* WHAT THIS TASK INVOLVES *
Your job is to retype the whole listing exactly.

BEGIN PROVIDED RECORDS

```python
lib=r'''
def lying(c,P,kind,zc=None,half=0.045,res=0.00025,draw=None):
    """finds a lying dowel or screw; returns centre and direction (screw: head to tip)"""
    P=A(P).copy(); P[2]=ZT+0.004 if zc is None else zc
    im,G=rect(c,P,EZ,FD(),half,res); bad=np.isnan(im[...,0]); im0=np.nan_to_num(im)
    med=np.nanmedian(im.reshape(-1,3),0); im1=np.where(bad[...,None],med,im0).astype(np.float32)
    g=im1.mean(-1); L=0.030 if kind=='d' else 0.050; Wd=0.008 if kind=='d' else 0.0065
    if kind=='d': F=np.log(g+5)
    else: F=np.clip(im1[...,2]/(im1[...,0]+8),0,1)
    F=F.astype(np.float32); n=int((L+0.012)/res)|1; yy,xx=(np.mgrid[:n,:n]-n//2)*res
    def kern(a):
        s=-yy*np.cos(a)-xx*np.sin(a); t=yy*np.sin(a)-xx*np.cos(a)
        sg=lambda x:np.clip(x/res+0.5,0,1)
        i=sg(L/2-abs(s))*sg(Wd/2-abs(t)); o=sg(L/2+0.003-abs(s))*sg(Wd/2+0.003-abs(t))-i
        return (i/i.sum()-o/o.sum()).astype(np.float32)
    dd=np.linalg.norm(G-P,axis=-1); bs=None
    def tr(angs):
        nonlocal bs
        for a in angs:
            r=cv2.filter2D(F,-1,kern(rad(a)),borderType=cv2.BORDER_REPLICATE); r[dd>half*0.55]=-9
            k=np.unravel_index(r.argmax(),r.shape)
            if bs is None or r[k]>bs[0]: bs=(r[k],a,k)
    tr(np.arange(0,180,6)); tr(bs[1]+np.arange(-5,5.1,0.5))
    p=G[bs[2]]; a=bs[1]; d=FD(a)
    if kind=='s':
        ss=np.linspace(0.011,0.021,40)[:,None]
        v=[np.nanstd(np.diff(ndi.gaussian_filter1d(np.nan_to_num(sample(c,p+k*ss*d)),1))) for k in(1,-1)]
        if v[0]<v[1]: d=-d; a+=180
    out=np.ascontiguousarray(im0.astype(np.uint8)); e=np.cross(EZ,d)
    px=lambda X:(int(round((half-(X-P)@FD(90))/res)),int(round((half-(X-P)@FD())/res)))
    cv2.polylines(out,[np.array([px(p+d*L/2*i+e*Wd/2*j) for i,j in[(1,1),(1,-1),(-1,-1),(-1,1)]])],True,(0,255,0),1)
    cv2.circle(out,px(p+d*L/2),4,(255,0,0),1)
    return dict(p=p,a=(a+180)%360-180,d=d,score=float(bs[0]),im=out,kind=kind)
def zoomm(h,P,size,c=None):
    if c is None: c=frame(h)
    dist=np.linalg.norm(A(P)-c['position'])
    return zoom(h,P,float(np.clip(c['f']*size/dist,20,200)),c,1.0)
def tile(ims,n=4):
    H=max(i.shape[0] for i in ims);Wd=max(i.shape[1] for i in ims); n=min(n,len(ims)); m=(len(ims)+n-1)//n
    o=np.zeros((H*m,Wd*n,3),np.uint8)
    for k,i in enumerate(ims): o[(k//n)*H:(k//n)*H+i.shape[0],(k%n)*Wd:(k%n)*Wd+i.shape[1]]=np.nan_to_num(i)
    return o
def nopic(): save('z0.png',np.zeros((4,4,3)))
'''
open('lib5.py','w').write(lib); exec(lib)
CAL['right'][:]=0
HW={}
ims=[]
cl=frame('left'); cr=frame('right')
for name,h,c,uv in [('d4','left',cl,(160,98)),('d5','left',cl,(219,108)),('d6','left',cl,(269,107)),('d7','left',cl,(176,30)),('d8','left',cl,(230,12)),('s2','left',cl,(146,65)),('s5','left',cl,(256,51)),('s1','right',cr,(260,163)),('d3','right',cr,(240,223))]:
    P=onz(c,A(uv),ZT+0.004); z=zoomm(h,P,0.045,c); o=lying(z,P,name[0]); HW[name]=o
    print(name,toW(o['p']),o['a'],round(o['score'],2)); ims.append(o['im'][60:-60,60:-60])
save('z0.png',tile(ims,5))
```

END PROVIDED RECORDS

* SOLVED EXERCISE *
```python
lib=r'''
def lying(c,P,kind,zc=None,half=0.045,res=0.00025,draw=None):
    """finds a lying dowel or screw; returns centre and direction (screw: head to tip)"""
    P=A(P).copy(); P[2]=ZT+0.004 if zc is None else zc
    im,G=rect(c,P,EZ,FD(),half,res); bad=np.isnan(im[...,0]); im0=np.nan_to_num(im)
    med=np.nanmedian(im.reshape(-1,3),0); im1=np.where(bad[...,None],med,im0).astype(np.float32)
    g=im1.mean(-1); L=0.030 if kind=='d' else 0.050; Wd=0.008 if kind=='d' else 0.0065
    if kind=='d': F=np.log(g+5)
    else: F=np.clip(im1[...,2]/(im1[...,0]+8),0,1)
    F=F.astype(np.float32); n=int((L+0.012)/res)|1; yy,xx=(np.mgrid[:n,:n]-n//2)*res
    def kern(a):
        s=-yy*np.cos(a)-xx*np.sin(a); t=yy*np.sin(a)-xx*np.cos(a)
        sg=lambda x:np.clip(x/res+0.5,0,1)
        i=sg(L/2-abs(s))*sg(Wd/2-abs(t)); o=sg(L/2+0.003-abs(s))*sg(Wd/2+0.003-abs(t))-i
        return (i/i.sum()-o/o.sum()).astype(np.float32)
    dd=np.linalg.norm(G-P,axis=-1); bs=None
    def tr(angs):
        nonlocal bs
        for a in angs:
            r=cv2.filter2D(F,-1,kern(rad(a)),borderType=cv2.BORDER_REPLICATE); r[dd>half*0.55]=-9
            k=np.unravel_index(r.argmax(),r.shape)
            if bs is None or r[k]>bs[0]: bs=(r[k],a,k)
    tr(np.arange(0,180,6)); tr(bs[1]+np.arange(-5,5.1,0.5))
    p=G[bs[2]]; a=bs[1]; d=FD(a)
    if kind=='s':
        ss=np.linspace(0.011,0.021,40)[:,None]
        v=[np.nanstd(np.diff(ndi.gaussian_filter1d(np.nan_to_num(sample(c,p+k*ss*d)),1))) for k in(1,-1)]
        if v[0]<v[1]: d=-d; a+=180
    out=np.ascontiguousarray(im0.astype(np.uint8)); e=np.cross(EZ,d)
    px=lambda X:(int(round((half-(X-P)@FD(90))/res)),int(round((half-(X-P)@FD())/res)))
    cv2.polylines(out,[np.array([px(p+d*L/2*i+e*Wd/2*j) for i,j in[(1,1),(1,-1),(-1,-1),(-1,1)]])],True,(0,255,0),1)
    cv2.circle(out,px(p+d*L/2),4,(255,0,0),1)
    return dict(p=p,a=(a+180)%360-180,d=d,score=float(bs[0]),im=out,kind=kind)
def zoomm(h,P,size,c=None):
    if c is None: c=frame(h)
    dist=np.linalg.norm(A(P)-c['position'])
    return zoom(h,P,float(np.clip(c['f']*size/dist,20,200)),c,1.0)
def tile(ims,n=4):
    H=max(i.shape[0] for i in ims);Wd=max(i.shape[1] for i in ims); n=min(n,len(ims)); m=(len(ims)+n-1)//n
    o=np.zeros((H*m,Wd*n,3),np.uint8)
    for k,i in enumerate(ims): o[(k//n)*H:(k//n)*H+i.shape[0],(k%n)*Wd:(k%n)*Wd+i.shape[1]]=np.nan_to_num(i)
    return o
def nopic(): save('z0.png',np.zeros((4,4,3)))
'''
open('lib5.py','w').write(lib); exec(lib)
CAL['right'][:]=0
HW={}
ims=[]
cl=frame('left'); cr=frame('right')
for name,h,c,uv in [('d4','left',cl,(160,98)),('d5','left',cl,(219,108)),('d6','left',cl,(269,107)),('d7','left',cl,(176,30)),('d8','left',cl,(230,12)),('s2','left',cl,(146,65)),('s5','left',cl,(256,51)),('s1','right',cr,(260,163)),('d3','right',cr,(240,223))]:
    P=onz(c,A(uv),ZT+0.004); z=zoomm(h,P,0.045,c); o=lying(z,P,name[0]); HW[name]=o
    print(name,toW(o['p']),o['a'],round(o['score'],2)); ims.append(o['im'][60:-60,60:-60])
save('z0.png',tile(ims,5))
```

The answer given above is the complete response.